Frases de Beverly Jones - Agora, como sempre, o mais aut...

Agora, como sempre, o mais automatizado aparato doméstico é a mãe.
Beverly Jones
Significado e Contexto
A citação de Beverly Jones utiliza a metáfora da 'automação' para sublinhar a eficiência, constância e complexidade do trabalho materno, frequentemente não reconhecido como trabalho. Ao descrever a mãe como um 'aparato doméstico', Jones critica sutilmente a forma como a sociedade industrial valoriza as máquinas em detrimento do esforço humano, especialmente feminino. A frase sugere que, apesar dos avanços tecnológicos, a capacidade da mãe de gerir múltiplas tarefas, adaptar-se e cuidar permanece insubstituível e superior a qualquer dispositivo. Num contexto educativo, esta reflexão convida a questionar definições convencionais de produtividade e inovação. Ela realça como habilidades tradicionalmente associadas ao feminino – como a multitarefa, a empatia e a resiliência – constituem uma forma de 'tecnologia' orgânica e essencial. A citação serve também para discutir a divisão sexual do trabalho e a necessidade de reconhecer economicamente e socialmente o contributo das mães e cuidadoras.
Origem Histórica
Beverly Jones foi uma ativista feminista e escritora norte-americana, conhecida pelo seu envolvimento no movimento de libertação das mulheres nas décadas de 1960 e 1970. A citação provavelmente emerge deste contexto histórico, onde as feministas desafiavam a invisibilidade do trabalho doméstico e reivindicavam a sua valorização. A obra mais famosa de Jones é 'Toward a Female Liberation Movement' (1968), escrita com Judith Brown, que criticava a opressão das mulheres na esfera privada e pública.
Relevância Atual
Esta frase mantém uma relevância pungente hoje, numa era de automação acelerada e debates sobre a conciliação entre vida profissional e familiar. Ela recorda-nos que, apesar dos robôs aspiradores e das aplicações de gestão doméstica, o trabalho emocional e logístico das mães continua a ser fundamental e subvalorizado. A citação ressoa em discussões contemporâneas sobre a economia do cuidado, licenças parentais equitativas e a necessidade de políticas que reconheçam o trabalho doméstico não remunerado.

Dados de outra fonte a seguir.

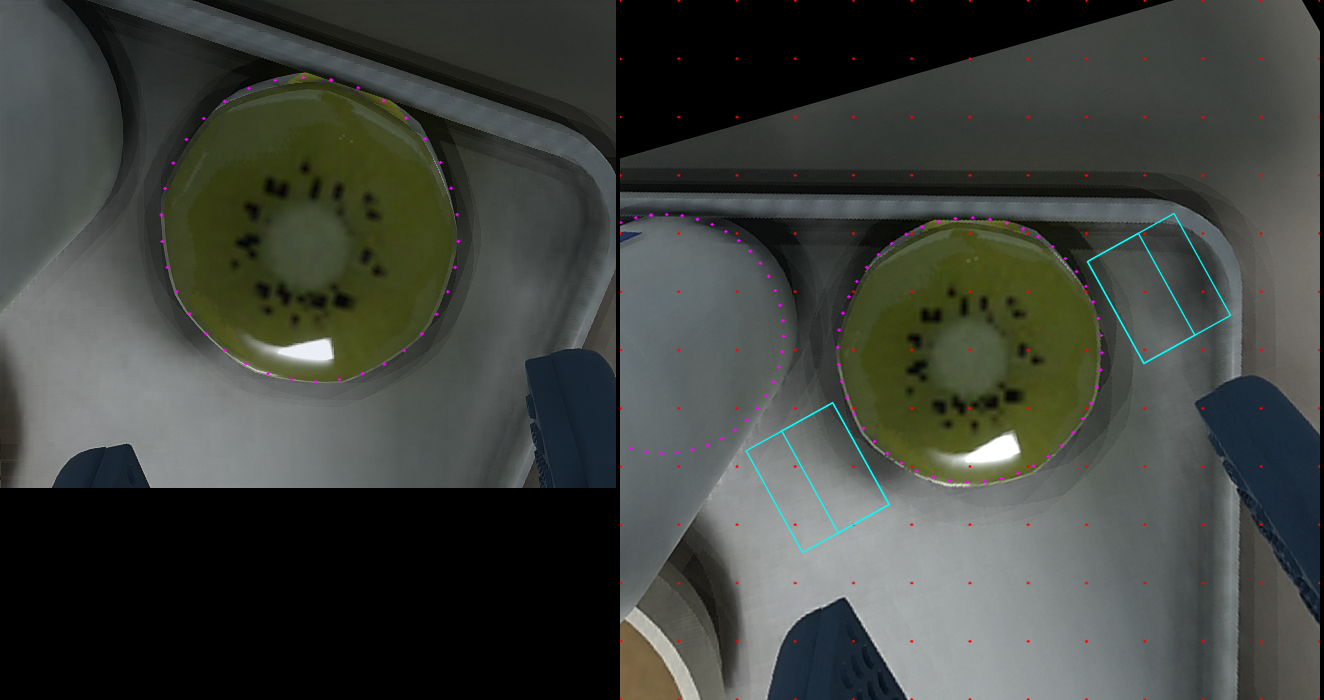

Fonte Original: A citação é frequentemente atribuída a Beverly Jones no contexto do movimento feminista dos anos 60/70, mas a fonte exata (livro, artigo ou discurso) não é amplamente documentada em referências padrão. Pode derivar de escritos ou discursos seus sobre a libertação feminina.

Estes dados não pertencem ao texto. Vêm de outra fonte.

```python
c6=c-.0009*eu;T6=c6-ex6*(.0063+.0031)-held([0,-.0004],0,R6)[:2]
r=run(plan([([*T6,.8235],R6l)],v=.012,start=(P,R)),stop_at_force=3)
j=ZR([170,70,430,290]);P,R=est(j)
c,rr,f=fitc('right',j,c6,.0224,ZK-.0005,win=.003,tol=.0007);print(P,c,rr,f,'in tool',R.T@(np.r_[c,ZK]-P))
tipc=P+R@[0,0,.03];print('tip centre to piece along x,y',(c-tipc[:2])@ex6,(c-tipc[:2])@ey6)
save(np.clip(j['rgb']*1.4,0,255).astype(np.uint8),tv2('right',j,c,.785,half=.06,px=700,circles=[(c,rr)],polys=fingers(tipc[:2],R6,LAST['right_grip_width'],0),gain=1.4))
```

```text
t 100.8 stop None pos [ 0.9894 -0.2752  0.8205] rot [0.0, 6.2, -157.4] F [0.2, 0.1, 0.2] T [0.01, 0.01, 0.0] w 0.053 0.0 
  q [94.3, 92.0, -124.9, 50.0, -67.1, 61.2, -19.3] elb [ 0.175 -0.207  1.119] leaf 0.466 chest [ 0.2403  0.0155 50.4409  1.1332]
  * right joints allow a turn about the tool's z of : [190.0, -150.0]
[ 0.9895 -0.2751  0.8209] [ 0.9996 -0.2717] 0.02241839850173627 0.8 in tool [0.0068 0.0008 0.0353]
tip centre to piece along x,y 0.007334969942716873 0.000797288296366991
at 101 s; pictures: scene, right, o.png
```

Citação Original: Now, as always, the most automated domestic appliance is a mother.
Exemplos de Uso
- Numa discussão sobre inovação, pode-se dizer: 'Antes de investirmos em mais gadgets, lembremo-nos que, como disse Beverly Jones, o aparato doméstico mais automatizado é a mãe.'
- Para destacar a sobrecarga das mães: 'Esta citação ilustra como as mães executam tarefas complexas sem reconhecimento, sendo a verdadeira tecnologia de ponta do lar.'
- Em contextos educativos sobre género: 'A frase convida a refletir sobre por que valorizamos mais as máquinas do que o trabalho humano, especialmente o feminino.'
Variações e Sinônimos
- 'O coração da casa bate no ritmo da mãe.'
- 'Mãe: a máquina multifunções original.'
- 'O trabalho doméstico é a engrenagem invisível da sociedade.'
- 'Por trás de toda casa organizada, está uma mãe a trabalhar.'
Curiosidades
Beverly Jones, além de ativista feminista, foi advogada e uma das primeiras mulheres a lecionar na Faculdade de Direito da Universidade da Florida, destacando-se numa profissão então dominada por homens.